The incorporation of TMCG into membranes is mainly driven by its lipophilicity, and this incorporation is the first step in the sequence of events induced by this compound. We have shown that this molecule is located in the interior of the bilayer, this location being crucial to reach tyrosinase, a membrane protein which acting on TMCG produces an activated metabolite able to inhibit dihydrofolate reductase and thus explaining the antimelanoma effect of TMCG [
17]. In addition, we have shown that the presence of TMCG alters the structural properties of phospholipids and this would be also important from the point of view of other potential functional properties of this compound. The alteration of lipid bilayer properties may also affect the activity of integral proteins and hence influence other membrane-related processes. In fact, membrane proteins are solvated by the lipid bilayer, and the proteins and their host bilayer are energetically coupled through hydrophobic interactions. When membrane proteins undergo conformational transitions that involve their transmembrane domains, the bilayer adapts accordingly, and this bilayer adaptation incurs an energetic cost, which varies with changes in the bilayer physical properties [
56]. In this sense, the changes that we have reported related to thickness, interfacial interactions, and formation of domains, may couple to changes in membrane protein function and might provide a mechanism by which TMCG could alter the function of diverse membrane proteins.
Given the complexity of biological membranes, the investigation of the structural parameters of phospholipids presented in this work is not possible to be performed using native biological membranes. The presence or different classes of phospholipids, sterols, and also proteins makes the use of physical techniques impractical to study these properties of phospholipids. We used model membrane systems as valuable tools to study the properties of individual phospholipid species. Many more studies concerning the interaction between TMCG and anionic phospholipids, the presence of mixtures of phospholipids with different head groups, or the influence of the presence of cholesterol are needed to obtain a clearer picture of the interaction of TMCG and membranes.
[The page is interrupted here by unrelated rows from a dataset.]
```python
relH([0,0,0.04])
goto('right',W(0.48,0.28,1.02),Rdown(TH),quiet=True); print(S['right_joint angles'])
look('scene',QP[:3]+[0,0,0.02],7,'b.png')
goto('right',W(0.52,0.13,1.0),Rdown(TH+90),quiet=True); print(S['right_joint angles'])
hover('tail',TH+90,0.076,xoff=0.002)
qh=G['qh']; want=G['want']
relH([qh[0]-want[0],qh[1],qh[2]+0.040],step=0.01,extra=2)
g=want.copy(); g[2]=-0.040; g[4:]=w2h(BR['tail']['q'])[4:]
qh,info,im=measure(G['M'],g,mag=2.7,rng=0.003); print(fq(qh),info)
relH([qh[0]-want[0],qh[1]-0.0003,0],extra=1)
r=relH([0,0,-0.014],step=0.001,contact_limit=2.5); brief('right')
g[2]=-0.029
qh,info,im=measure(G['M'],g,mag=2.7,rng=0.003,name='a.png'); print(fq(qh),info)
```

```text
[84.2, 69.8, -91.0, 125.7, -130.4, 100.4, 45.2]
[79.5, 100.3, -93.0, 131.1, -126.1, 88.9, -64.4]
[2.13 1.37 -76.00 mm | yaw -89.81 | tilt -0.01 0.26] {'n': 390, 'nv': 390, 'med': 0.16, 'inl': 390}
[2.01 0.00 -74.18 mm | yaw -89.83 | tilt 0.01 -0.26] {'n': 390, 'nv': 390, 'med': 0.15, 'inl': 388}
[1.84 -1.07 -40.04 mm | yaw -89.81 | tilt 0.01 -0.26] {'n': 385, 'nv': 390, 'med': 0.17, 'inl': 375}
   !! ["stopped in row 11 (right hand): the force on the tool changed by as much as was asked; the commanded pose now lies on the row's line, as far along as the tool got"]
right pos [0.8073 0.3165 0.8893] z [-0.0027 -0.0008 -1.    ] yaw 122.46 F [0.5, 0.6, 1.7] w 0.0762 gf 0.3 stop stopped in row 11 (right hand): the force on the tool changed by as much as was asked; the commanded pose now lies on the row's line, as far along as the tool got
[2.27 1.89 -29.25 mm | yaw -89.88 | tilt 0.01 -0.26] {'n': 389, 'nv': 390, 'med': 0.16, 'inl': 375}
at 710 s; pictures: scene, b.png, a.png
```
The compound under study was synthesized in order to increase the bioavalilabity of catechins and their ability to incorporate into cellular membranes and thus it differs from natural catechins in possessing a much more lipophilic gallic acid trimethylether moiety besides the polar phenolic groups at the catechin core. Thereby, a more pronounced amphiphilic character is induced which is likely to allow interactions with biological lipid bilayers in a more efficient way than would be expected for the natural congeners. Therefore, the results presented here should, at present, not be extrapolated to natural catechins such as those found, e.g., in green tea and other herbal preparations. Further studies will be required to investigate whether such membrane effects can also play a role in the bioactivity of these natural products.